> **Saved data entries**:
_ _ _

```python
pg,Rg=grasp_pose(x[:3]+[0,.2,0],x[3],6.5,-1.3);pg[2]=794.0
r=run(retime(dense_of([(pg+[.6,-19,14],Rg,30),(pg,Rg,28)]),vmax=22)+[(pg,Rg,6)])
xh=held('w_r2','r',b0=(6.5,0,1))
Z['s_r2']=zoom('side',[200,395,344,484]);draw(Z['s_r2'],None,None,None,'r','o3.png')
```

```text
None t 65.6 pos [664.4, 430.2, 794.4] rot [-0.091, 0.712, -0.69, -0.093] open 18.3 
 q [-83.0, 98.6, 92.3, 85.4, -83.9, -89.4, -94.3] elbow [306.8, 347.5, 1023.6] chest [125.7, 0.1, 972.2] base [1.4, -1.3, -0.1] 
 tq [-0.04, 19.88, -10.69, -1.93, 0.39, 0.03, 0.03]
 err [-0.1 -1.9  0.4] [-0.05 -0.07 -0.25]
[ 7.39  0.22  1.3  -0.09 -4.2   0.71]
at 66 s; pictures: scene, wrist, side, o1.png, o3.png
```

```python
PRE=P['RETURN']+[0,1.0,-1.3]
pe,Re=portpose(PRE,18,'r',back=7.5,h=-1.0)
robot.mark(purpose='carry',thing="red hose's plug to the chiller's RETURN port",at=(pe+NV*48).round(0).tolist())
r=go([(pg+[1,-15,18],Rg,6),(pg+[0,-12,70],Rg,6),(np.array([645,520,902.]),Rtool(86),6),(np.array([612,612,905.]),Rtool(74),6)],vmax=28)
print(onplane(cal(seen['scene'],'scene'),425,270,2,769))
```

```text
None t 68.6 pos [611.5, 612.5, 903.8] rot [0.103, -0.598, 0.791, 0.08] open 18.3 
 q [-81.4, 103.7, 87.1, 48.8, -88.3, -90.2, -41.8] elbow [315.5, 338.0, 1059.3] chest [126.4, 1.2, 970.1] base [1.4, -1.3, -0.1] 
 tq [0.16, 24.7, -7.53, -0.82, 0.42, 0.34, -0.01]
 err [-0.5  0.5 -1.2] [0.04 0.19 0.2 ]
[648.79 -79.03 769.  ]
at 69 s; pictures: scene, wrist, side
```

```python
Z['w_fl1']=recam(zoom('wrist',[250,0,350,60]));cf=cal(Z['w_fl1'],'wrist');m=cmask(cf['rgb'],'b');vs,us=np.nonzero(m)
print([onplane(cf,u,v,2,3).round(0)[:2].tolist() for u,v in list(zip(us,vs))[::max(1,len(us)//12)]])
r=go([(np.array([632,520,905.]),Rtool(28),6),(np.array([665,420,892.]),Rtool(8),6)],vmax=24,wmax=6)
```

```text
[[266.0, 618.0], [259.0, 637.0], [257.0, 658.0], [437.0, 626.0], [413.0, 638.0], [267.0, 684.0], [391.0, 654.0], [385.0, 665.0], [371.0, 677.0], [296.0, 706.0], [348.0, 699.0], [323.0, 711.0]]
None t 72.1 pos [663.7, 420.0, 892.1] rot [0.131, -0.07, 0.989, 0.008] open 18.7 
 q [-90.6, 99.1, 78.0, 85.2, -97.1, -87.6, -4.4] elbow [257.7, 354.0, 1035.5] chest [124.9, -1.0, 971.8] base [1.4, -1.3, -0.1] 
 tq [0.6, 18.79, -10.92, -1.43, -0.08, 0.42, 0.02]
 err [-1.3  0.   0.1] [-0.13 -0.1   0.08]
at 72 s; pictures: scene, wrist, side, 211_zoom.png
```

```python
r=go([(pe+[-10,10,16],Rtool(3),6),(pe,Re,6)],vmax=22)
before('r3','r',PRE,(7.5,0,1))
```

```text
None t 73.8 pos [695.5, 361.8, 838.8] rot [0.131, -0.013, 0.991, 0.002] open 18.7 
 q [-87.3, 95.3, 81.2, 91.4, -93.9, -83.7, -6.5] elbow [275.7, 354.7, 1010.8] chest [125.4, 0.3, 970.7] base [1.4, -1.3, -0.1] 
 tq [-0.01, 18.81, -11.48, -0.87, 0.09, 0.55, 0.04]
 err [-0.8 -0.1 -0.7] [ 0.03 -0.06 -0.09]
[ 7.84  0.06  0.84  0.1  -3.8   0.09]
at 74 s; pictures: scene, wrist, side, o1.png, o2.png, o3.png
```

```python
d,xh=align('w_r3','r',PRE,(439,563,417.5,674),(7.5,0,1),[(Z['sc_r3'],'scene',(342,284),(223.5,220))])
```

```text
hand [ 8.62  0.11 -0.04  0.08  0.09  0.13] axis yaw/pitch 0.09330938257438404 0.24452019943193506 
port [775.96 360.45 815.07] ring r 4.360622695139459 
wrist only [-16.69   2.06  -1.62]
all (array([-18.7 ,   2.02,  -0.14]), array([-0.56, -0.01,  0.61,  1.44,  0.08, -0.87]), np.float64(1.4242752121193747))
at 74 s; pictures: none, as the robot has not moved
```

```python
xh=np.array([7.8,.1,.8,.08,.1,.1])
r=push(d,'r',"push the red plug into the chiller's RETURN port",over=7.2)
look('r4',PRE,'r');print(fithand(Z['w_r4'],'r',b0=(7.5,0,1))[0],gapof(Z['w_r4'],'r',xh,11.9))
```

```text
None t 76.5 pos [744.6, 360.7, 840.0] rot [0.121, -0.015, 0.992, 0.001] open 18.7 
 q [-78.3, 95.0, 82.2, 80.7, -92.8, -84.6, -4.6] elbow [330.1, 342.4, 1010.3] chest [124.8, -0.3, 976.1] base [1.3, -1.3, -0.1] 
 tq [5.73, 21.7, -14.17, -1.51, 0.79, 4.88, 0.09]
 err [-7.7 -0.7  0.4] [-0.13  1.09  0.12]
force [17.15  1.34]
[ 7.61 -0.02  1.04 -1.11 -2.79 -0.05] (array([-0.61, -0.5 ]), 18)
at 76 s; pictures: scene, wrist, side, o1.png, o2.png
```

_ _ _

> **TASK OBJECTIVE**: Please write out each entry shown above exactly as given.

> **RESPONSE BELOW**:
```python
pg,Rg=grasp_pose(x[:3]+[0,.2,0],x[3],6.5,-1.3);pg[2]=794.0
r=run(retime(dense_of([(pg+[.6,-19,14],Rg,30),(pg,Rg,28)]),vmax=22)+[(pg,Rg,6)])
xh=held('w_r2','r',b0=(6.5,0,1))
Z['s_r2']=zoom('side',[200,395,344,484]);draw(Z['s_r2'],None,None,None,'r','o3.png')
```

```text
None t 65.6 pos [664.4, 430.2, 794.4] rot [-0.091, 0.712, -0.69, -0.093] open 18.3 
 q [-83.0, 98.6, 92.3, 85.4, -83.9, -89.4, -94.3] elbow [306.8, 347.5, 1023.6] chest [125.7, 0.1, 972.2] base [1.4, -1.3, -0.1] 
 tq [-0.04, 19.88, -10.69, -1.93, 0.39, 0.03, 0.03]
 err [-0.1 -1.9  0.4] [-0.05 -0.07 -0.25]
[ 7.39  0.22  1.3  -0.09 -4.2   0.71]
at 66 s; pictures: scene, wrist, side, o1.png, o3.png
```

```python
PRE=P['RETURN']+[0,1.0,-1.3]
pe,Re=portpose(PRE,18,'r',back=7.5,h=-1.0)
robot.mark(purpose='carry',thing="red hose's plug to the chiller's RETURN port",at=(pe+NV*48).round(0).tolist())
r=go([(pg+[1,-15,18],Rg,6),(pg+[0,-12,70],Rg,6),(np.array([645,520,902.]),Rtool(86),6),(np.array([612,612,905.]),Rtool(74),6)],vmax=28)
print(onplane(cal(seen['scene'],'scene'),425,270,2,769))
```

```text
None t 68.6 pos [611.5, 612.5, 903.8] rot [0.103, -0.598, 0.791, 0.08] open 18.3 
 q [-81.4, 103.7, 87.1, 48.8, -88.3, -90.2, -41.8] elbow [315.5, 338.0, 1059.3] chest [126.4, 1.2, 970.1] base [1.4, -1.3, -0.1] 
 tq [0.16, 24.7, -7.53, -0.82, 0.42, 0.34, -0.01]
 err [-0.5  0.5 -1.2] [0.04 0.19 0.2 ]
[648.79 -79.03 769.  ]
at 69 s; pictures: scene, wrist, side
```

```python
Z['w_fl1']=recam(zoom('wrist',[250,0,350,60]));cf=cal(Z['w_fl1'],'wrist');m=cmask(cf['rgb'],'b');vs,us=np.nonzero(m)
print([onplane(cf,u,v,2,3).round(0)[:2].tolist() for u,v in list(zip(us,vs))[::max(1,len(us)//12)]])
r=go([(np.array([632,520,905.]),Rtool(28),6),(np.array([665,420,892.]),Rtool(8),6)],vmax=24,wmax=6)
```

```text
[[266.0, 618.0], [259.0, 637.0], [257.0, 658.0], [437.0, 626.0], [413.0, 638.0], [267.0, 684.0], [391.0, 654.0], [385.0, 665.0], [371.0, 677.0], [296.0, 706.0], [348.0, 699.0], [323.0, 711.0]]
None t 72.1 pos [663.7, 420.0, 892.1] rot [0.131, -0.07, 0.989, 0.008] open 18.7 
 q [-90.6, 99.1, 78.0, 85.2, -97.1, -87.6, -4.4] elbow [257.7, 354.0, 1035.5] chest [124.9, -1.0, 971.8] base [1.4, -1.3, -0.1] 
 tq [0.6, 18.79, -10.92, -1.43, -0.08, 0.42, 0.02]
 err [-1.3  0.   0.1] [-0.13 -0.1   0.08]
at 72 s; pictures: scene, wrist, side, 211_zoom.png
```

```python
r=go([(pe+[-10,10,16],Rtool(3),6),(pe,Re,6)],vmax=22)
before('r3','r',PRE,(7.5,0,1))
```

```text
None t 73.8 pos [695.5, 361.8, 838.8] rot [0.131, -0.013, 0.991, 0.002] open 18.7 
 q [-87.3, 95.3, 81.2, 91.4, -93.9, -83.7, -6.5] elbow [275.7, 354.7, 1010.8] chest [125.4, 0.3, 970.7] base [1.4, -1.3, -0.1] 
 tq [-0.01, 18.81, -11.48, -0.87, 0.09, 0.55, 0.04]
 err [-0.8 -0.1 -0.7] [ 0.03 -0.06 -0.09]
[ 7.84  0.06  0.84  0.1  -3.8   0.09]
at 74 s; pictures: scene, wrist, side, o1.png, o2.png, o3.png
```

```python
d,xh=align('w_r3','r',PRE,(439,563,417.5,674),(7.5,0,1),[(Z['sc_r3'],'scene',(342,284),(223.5,220))])
```

```text
hand [ 8.62  0.11 -0.04  0.08  0.09  0.13] axis yaw/pitch 0.09330938257438404 0.24452019943193506 
port [775.96 360.45 815.07] ring r 4.360622695139459 
wrist only [-16.69   2.06  -1.62]
all (array([-18.7 ,   2.02,  -0.14]), array([-0.56, -0.01,  0.61,  1.44,  0.08, -0.87]), np.float64(1.4242752121193747))
at 74 s; pictures: none, as the robot has not moved
```

```python
xh=np.array([7.8,.1,.8,.08,.1,.1])
r=push(d,'r',"push the red plug into the chiller's RETURN port",over=7.2)
look('r4',PRE,'r');print(fithand(Z['w_r4'],'r',b0=(7.5,0,1))[0],gapof(Z['w_r4'],'r',xh,11.9))
```

```text
None t 76.5 pos [744.6, 360.7, 840.0] rot [0.121, -0.015, 0.992, 0.001] open 18.7 
 q [-78.3, 95.0, 82.2, 80.7, -92.8, -84.6, -4.6] elbow [330.1, 342.4, 1010.3] chest [124.8, -0.3, 976.1] base [1.3, -1.3, -0.1] 
 tq [5.73, 21.7, -14.17, -1.51, 0.79, 4.88, 0.09]
 err [-7.7 -0.7  0.4] [-0.13  1.09  0.12]
force [17.15  1.34]
[ 7.61 -0.02  1.04 -1.11 -2.79 -0.05] (array([-0.61, -0.5 ]), 18)
at 76 s; pictures: scene, wrist, side, o1.png, o2.png
```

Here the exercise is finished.